Published 14 Mar 2024 in cs.DC and cs.LG

Abstract: Effective attention modules have played a crucial role in the success of Transformer-based LLMs, but the quadratic time and memory complexities of these attention modules also pose a challenge when processing long sequences. One potential solution for the long sequence problem is to utilize distributed clusters to parallelize the computation of attention modules across multiple devices (e.g., GPUs). However, adopting a distributed approach inevitably introduces extra memory overheads to store local attention results and incurs additional communication costs to aggregate local results into global ones. In this paper, we propose a distributed attention framework named ``BurstAttention'' to optimize memory access and communication operations at both the global cluster and local device levels. In our experiments, we compare BurstAttention with other competitive distributed attention solutions for long sequence processing. The experimental results under different length settings demonstrate that BurstAttention offers significant advantages for processing long sequences compared with these competitive baselines, reducing 40% communication overheads and achieving 1.37 X speedup during training 128K sequence length on 32 X A100.
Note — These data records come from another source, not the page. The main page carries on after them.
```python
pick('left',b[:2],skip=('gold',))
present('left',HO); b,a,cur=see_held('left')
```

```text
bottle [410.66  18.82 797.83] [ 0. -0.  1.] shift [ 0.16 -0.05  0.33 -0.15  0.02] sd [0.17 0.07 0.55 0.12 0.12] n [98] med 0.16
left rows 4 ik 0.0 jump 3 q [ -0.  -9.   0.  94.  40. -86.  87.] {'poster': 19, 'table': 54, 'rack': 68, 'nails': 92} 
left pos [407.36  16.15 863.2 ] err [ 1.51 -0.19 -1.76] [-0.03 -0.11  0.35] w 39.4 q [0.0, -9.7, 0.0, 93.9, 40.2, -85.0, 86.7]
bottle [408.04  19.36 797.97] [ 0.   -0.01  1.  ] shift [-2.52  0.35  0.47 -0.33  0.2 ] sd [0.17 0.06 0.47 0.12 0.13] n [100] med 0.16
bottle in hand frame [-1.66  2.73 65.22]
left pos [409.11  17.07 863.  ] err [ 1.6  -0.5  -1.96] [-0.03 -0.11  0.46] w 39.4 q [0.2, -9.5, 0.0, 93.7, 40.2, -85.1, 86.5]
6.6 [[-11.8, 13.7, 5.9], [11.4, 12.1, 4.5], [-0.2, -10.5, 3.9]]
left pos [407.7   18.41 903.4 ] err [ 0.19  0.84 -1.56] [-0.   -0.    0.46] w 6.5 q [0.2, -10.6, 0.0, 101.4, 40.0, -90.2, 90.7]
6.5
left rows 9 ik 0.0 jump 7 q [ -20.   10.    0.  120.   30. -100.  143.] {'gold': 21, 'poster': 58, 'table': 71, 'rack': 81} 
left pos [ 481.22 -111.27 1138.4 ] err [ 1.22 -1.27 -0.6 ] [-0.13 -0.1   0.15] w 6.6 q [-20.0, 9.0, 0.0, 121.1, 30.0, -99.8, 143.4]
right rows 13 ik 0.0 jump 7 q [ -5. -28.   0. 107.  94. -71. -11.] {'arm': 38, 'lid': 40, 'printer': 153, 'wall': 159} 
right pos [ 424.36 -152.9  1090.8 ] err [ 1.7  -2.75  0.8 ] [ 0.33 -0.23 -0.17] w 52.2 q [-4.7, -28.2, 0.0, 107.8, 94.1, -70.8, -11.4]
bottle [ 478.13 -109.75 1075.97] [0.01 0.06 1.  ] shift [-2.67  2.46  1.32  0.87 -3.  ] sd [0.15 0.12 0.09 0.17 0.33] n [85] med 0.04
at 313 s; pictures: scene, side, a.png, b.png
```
An Overview of BurstAttention: Addressing Long Sequence Processing in Distributed LLM Architectures

Introduction

The research paper titled "BurstAttention: An Efficient Distributed Attention Framework for Extremely Long Sequences" presents a novel approach to overcoming the computational inefficiencies of attention mechanisms in Transformer-based LLMs when processing extremely long sequences. The authors propose BurstAttention, a distributed attention framework designed to optimize memory access and communication operations across distributed computing clusters.

Problem Statement

Transformer architectures, despite their undeniable success in shaping the landscape of LLMs, are plagued by the quadratic time and memory complexities of their attention modules, posing significant challenges when dealing with long sequences. Existing solutions like FlashAttention and RingAttention provided improvements, yet each tackled separate bottlenecks, and their applicability in a distributed setting remained constrained due to memory overheads and communication costs.

Methodology

BurstAttention integrates and enhances concepts from previous methods, aiming to leverage both the distributed cluster capabilities and the single-device efficiencies. The framework undertakes a two-step partitioning strategy:

  1. Inter-Device Partitioning: Sequences are divided across multiple devices (e.g., GPUs) such that only local attention calculations are performed at each device, substantially reducing memory usage.
  2. Intra-Device Partitioning: Further splits subsequences into smaller tiles within each device to harness the high-speed SRAM, thus minimizing dependence on slower high-bandwidth memory, optimizing local attention computation.

The framework introduces:

  • Global Attention Optimization (GAO): Eschews high memory overhead by dynamically accumulating local results in lieu of storing them persistently by employing online softmax, which helps manage global aggregation effectively.
  • Local Attention Optimization (LAO): Utilizes SRAM's bandwidth to expedite block-wise computations within local attention scopes and exploits data buffers to overlap communication with computation processes.

Results

Through comprehensive experimentation, BurstAttention achieves significant improvements over existing distributed attention solutions across varying sequence lengths and model sizes. For instance, the proposed framework claimed a 1.37x speedup and reduced communication overheads by 40% during the training of sequences 128K in length on nodes with 32 A100 GPUs, when compared to tensor parallelism coupled with FlashAttention.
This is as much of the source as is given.